On September 13, 2016, the U.S. District Court for the Central District of California ruled that an intellectual property attorney had failed to show his copying of another's legal brief was fair use.

Plaintiff Newegg, Inc. had been sued for patent infringement in the Eastern District of Texas, and Defendant Ezra Sutton represented Newegg's codefendant Sakar International, Inc. in that litigation. Newegg and Sakar prevailed and subsequently moved for attorneys' fees and costs. The district court denied the motion, and both parties separately appealed to the Federal Circuit. Prior to filing their opening appellate briefs, Newegg and Sutton agreed that Newegg would provide Sutton a draft of its brief only if Sutton agreed in writing that he would not copy any excerpts of Newegg's draft and would use it only for reference and resource purposes. Then, one day before Newegg filed its brief, Sutton filed a brief on behalf of Sakar that was virtually identical to Newegg's draft brief. Newegg sued Sutton for copyright infringement.

On Newegg's motion for partial summary judgment, the issue before the court was whether Sutton's copying constituted fair use of Newegg's draft brief.
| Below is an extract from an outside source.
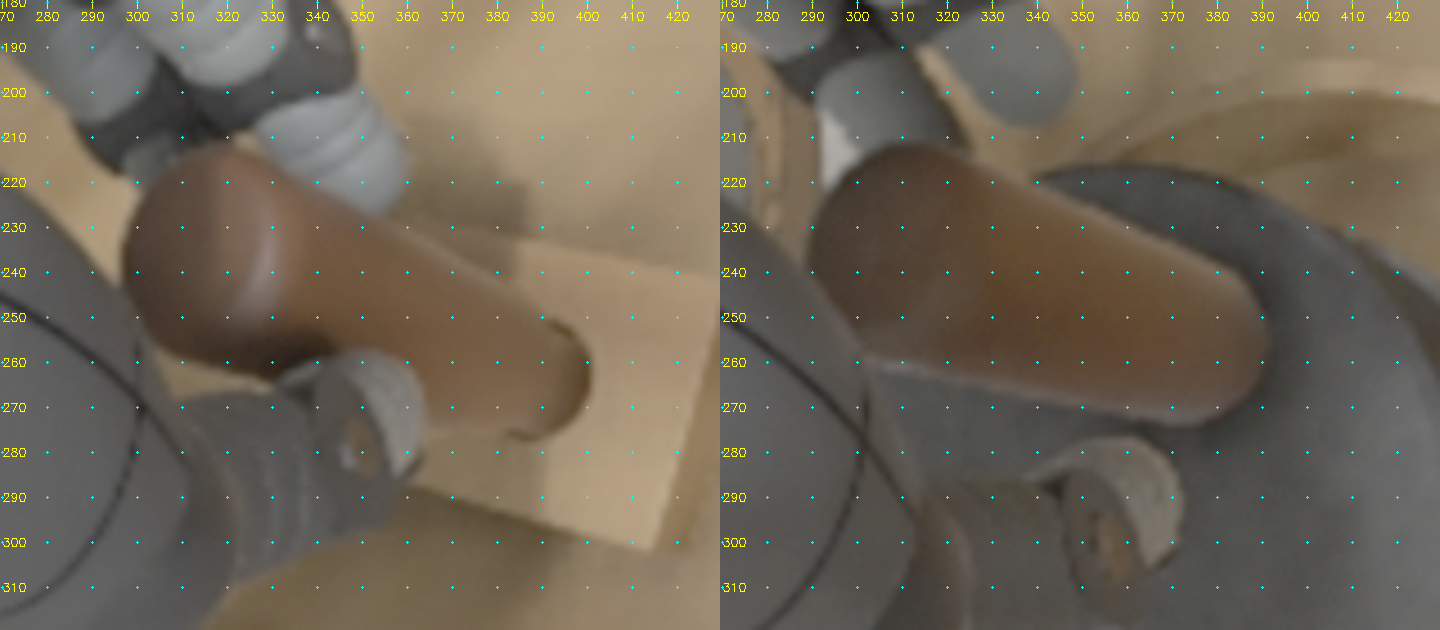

The court analyzed the four statutory fair use factors: (1) the purpose and character of the use; (2) the nature of the copyrighted work; (3) the amount and substantiality of the copyrighted work used; and (4) the degree of harm to the potential market.

The court found that the second and fourth factors slightly favored Sutton. Regarding the nature of the copyrighted use, the court noted that Sutton's brief was a functional presentation of law and fact, and the Supreme Court has identified a "greater need" to disseminate factual works than fictional works. Further, Newegg could not identify any market for the licensing or sale of its legal briefs.
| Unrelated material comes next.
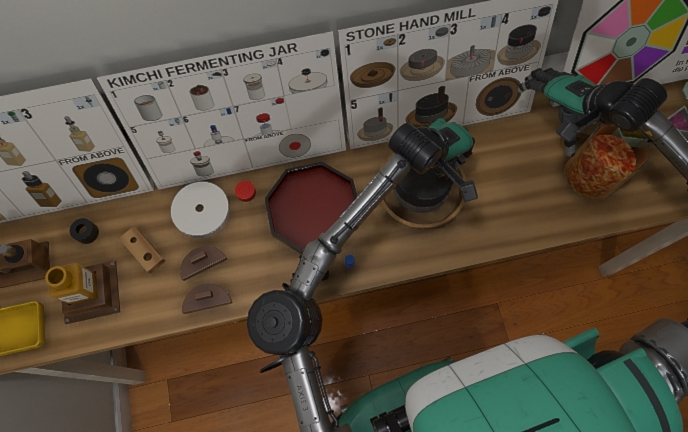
However, the court gave the most weight to the first and third factors, which strongly favored Newegg. Regarding the purpose and character of the use, Sutton's and Newegg's briefs had the same intrinsic purpose—to persuade the Federal Circuit. Further, Sutton copied most, if not all, of the substantive potions of the draft brief with no transformation—Sutton added no new expression, meaning, or message to the draft brief.
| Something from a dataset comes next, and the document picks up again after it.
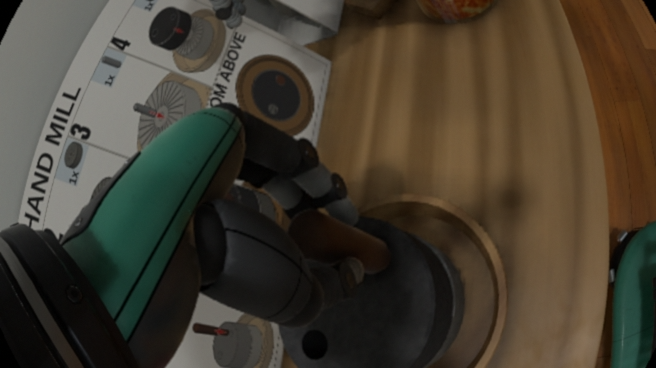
Accordingly, the court found Sutton had failed to meet his burden of establishing a prima facie case that his copying was fair use. The court also noted that Fed. R. App. P. 28(i), which permits a party to either join in or adopt by reference a party or a co-party's brief, could not be used to justify the copying because Sutton went far beyond joining the brief or incorporating parts of it by reference.